Give up now, your monkey usually mind whispers to you. Lord forbid we all be cliches. You have to be original! It’s the way of Western exceptionalism! If you don’t — you suck. Your loved ones can replace you! You’re replaceable! GAAAAH —
But maybe you’ll feel different now. Or maybe you won’t. Darn, maybe I should’ve done one slightly differently worded phrase to convince you. Maybe you could’ve written this very thing yourself. Whoops!
Or maybe this helped. Maybe this mattered. Maybe this was the one corner store that had eggnog on a snowy Christmas Eve, when all the other shops were closed, and I saved you a great deal of effort otherwise. I’ll never know!
In case the latter is true, and you are one of the bunch aspiring to write something and have had these thoughts stop you…
If you are strapped for ideas on how to articulate the thing you want to, but feel stupid emulating someone else…

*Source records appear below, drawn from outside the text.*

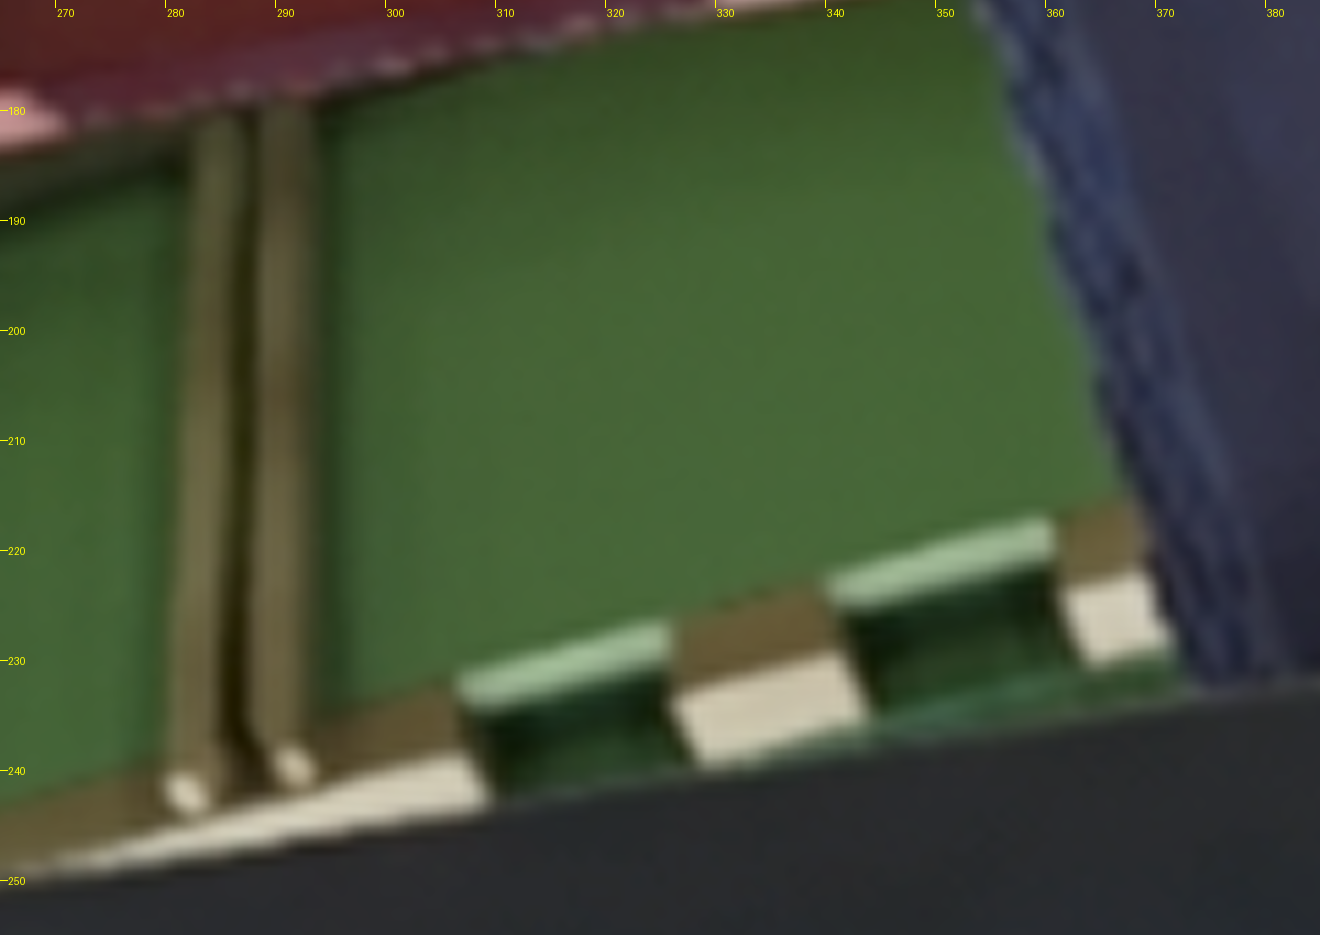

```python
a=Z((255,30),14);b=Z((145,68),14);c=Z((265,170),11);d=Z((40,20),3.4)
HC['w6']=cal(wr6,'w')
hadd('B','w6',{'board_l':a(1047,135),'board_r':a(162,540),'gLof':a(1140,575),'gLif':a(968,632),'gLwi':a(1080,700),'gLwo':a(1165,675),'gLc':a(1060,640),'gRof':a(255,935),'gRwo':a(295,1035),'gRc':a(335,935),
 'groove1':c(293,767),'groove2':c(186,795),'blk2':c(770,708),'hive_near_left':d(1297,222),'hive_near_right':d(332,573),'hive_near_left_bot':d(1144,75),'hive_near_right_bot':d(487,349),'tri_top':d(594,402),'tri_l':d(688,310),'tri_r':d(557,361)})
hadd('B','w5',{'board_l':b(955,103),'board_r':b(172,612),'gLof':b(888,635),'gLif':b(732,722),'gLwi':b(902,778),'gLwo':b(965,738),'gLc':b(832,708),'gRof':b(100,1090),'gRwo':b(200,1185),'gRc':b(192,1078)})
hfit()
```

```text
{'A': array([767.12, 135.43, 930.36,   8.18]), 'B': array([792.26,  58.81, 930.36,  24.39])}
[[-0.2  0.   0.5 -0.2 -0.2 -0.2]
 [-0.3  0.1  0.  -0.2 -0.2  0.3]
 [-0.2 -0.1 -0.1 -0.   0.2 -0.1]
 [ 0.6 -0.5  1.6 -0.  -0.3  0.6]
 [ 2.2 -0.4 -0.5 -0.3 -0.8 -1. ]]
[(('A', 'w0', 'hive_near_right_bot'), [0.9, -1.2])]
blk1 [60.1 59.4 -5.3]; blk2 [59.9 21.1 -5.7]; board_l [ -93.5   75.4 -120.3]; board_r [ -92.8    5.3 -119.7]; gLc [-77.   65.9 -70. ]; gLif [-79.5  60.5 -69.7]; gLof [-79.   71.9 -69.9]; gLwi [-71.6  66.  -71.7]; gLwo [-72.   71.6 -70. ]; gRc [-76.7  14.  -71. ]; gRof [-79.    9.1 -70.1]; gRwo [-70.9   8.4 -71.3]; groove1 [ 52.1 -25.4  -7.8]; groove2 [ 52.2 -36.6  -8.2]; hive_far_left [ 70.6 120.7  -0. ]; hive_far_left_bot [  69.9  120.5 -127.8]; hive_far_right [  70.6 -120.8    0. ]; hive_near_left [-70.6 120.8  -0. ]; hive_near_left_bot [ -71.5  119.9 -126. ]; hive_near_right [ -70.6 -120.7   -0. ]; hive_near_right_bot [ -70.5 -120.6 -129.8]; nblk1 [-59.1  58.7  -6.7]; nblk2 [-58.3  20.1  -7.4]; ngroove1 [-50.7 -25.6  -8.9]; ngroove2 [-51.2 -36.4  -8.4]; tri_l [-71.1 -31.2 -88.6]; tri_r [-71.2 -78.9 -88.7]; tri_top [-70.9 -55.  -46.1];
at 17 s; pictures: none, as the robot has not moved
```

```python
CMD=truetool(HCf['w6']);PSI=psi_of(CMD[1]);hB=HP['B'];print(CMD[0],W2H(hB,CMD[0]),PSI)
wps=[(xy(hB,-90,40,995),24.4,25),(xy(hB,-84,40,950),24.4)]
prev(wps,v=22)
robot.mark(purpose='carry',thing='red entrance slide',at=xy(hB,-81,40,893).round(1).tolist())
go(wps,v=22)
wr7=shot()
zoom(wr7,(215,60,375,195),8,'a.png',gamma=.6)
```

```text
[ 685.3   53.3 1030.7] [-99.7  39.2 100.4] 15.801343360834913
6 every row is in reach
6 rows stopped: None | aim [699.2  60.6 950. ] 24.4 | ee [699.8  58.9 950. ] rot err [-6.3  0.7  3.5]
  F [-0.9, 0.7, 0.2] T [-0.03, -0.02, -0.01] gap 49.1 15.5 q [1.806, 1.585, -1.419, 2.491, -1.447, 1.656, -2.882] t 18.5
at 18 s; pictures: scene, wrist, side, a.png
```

If you frequently give up, or have your unconscious block the shit out of your ideas because you fear people will think it’s bad, not get it, or worse — have already read something about this before…
This is for you.
Even if no one else admits to it, I will. It haunts me at times. I used to feel like a total fraud. And at risk of seeming like a masochist, I decided to work at an organization now where it’s my daily duty to talk to the best minds on the Internet. And I’ll be shook that so many things I tell people are already out there. Oh my god it makes me never want to speak again at times. And of course, being on Twitter after 3 years hiding away extra-illuminated this.
The bad news: someone already probably thought of the thing you want to write about. Worse, they probably did it “better” by your standards.
Why put any effort into writing then? Why?
Good news: I get to have one conversation with one person who needed that eggnog. If I wasn’t open for business, they wouldn’t have benefitted.
If I didn’t care about my local, small-time duties, I’d be letting down the people that can’t be bothered to go to the most luxurious place on the other side of the state.
I’ll be a humble, little place then. I’ll do it for those who matter.
This is a sick analogy- definitely inspired me as a newer writer.
Also, our content has similar vibes. I'm always looking for similar writers to connect/grow with. Take a look at my stuff and feel free to hit me up! (j followed you on twitter)
"Lean out of fearing being unoriginal. Lean instead into being local." Big yes.